A través de un proceso de largo recorrido se ha conseguido imponer en la mente de los trabajadores la creencia de que no es lícito que pretendamos ejercer una acción política directa. Hemos caído en el error de confiar nuestros intereses en el sindicato de concertación, en el Tribunal de Justicia de la Unión Europea o, ahora, en los “expertos” que escriben en la revista médica “The Lancet”, como si el hecho de que el que escriba sea médico no sea compatible con un interés en desmantelar la sanidad pública. La acción directa de los trabajadores organizados en la lucha política no solo no es nada incorrecto, sino que es algo totalmente necesario, y no hay más que recurrir a situaciones de nuestro día a día para comprenderlo:

  • Cuando un pueblo no cuenta con una residencia de ancianos pública cercana, puede ser un conflicto local, pero cuando nuestros mayores enferman y mueren por miles ante un brote epidémico, es una lucha política.

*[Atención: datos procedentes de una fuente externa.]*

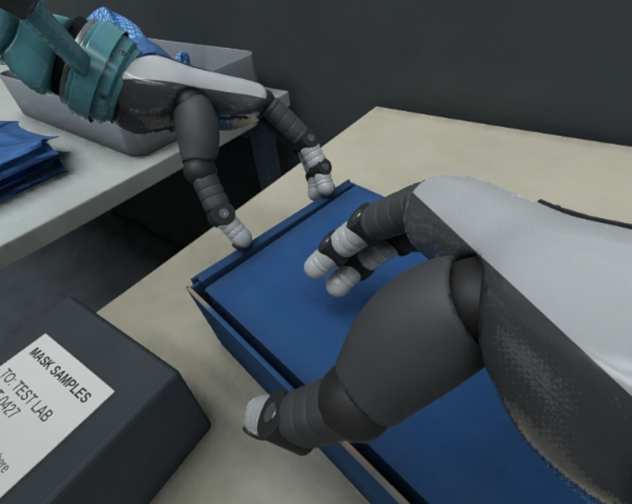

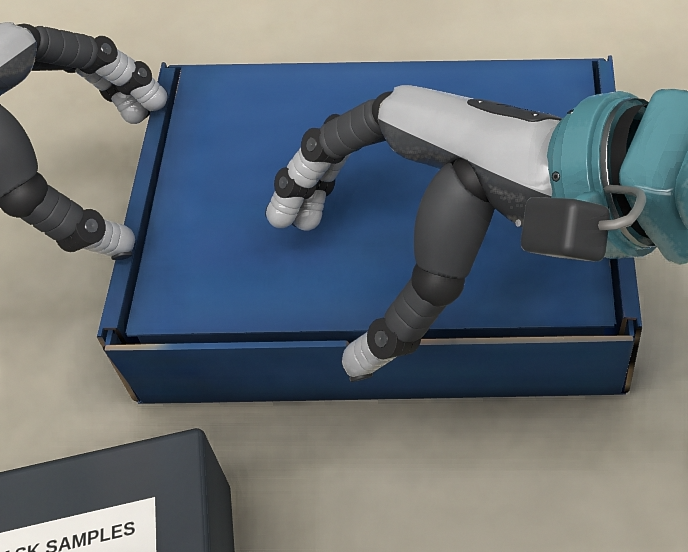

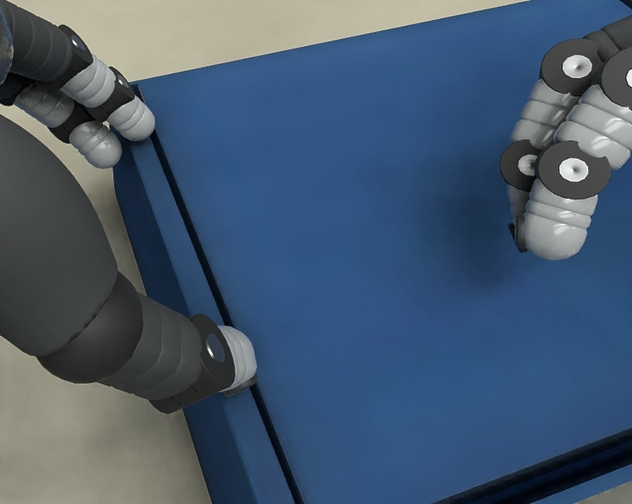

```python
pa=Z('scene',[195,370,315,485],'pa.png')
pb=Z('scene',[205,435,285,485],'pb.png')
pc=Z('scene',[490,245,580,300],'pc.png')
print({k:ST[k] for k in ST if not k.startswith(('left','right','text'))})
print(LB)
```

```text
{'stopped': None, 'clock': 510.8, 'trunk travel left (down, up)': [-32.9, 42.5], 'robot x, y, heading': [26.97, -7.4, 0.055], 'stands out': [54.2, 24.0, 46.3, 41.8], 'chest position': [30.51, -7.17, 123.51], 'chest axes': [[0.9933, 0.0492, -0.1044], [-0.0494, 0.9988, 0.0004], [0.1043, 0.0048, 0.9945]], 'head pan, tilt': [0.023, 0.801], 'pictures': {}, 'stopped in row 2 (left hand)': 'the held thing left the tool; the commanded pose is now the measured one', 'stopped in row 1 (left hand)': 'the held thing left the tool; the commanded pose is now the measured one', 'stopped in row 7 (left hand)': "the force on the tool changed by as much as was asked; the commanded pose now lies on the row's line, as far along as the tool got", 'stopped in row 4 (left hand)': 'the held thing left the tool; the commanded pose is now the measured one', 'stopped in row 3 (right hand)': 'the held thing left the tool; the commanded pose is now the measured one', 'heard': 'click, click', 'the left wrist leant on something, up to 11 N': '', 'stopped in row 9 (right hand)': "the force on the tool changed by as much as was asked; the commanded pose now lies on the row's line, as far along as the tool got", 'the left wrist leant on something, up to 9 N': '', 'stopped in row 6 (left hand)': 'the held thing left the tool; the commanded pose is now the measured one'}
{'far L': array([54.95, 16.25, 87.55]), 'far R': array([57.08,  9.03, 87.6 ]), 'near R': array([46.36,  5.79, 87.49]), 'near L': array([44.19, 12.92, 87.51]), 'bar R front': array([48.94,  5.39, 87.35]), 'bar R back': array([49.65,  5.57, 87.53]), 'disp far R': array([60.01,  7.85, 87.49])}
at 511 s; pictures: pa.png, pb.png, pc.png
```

  • Cuando un grupo de empleados públicos de una entidad local o regional demandan más medios, puede ser un conflicto laboral, pero cuando ochocientos mil trabajadores que encadenan contratos temporales en las administraciones pueden ser despedidos, eso es un conflicto político.
  • Cuando una empresa tiene un conflicto particular, los trabajadores afectados pueden desarrollar una lucha económica, pero cuando todos los sectores de la economía comienzan a generar despidos y bajar salarios, la lucha se convierte en una lucha política.
  • En fin, cuando un barrio demanda un centro de salud, puede ser una lucha vecinal, pero cuando está en juego la vida o la muerte de ciento cincuenta personas contagiadas cada día en todo el país, es una lucha política.

El Espacio de Encuentro Comunista (EEC) demandó hace unas semanas la necesidad de unificar las luchas que se avecinan. Adjunta una lista de reivindicaciones muy concretas y muy comprensibles que millones de trabajadores entenderán perfectamente. En estos momentos en los que están en juego nuestra vida y nuestro trabajo solo tenemos la opción de organizarnos como clase y elevar nuestras demandas al nivel de la lucha política. La lista presentada por el EEC es un buen punto desde el que partir.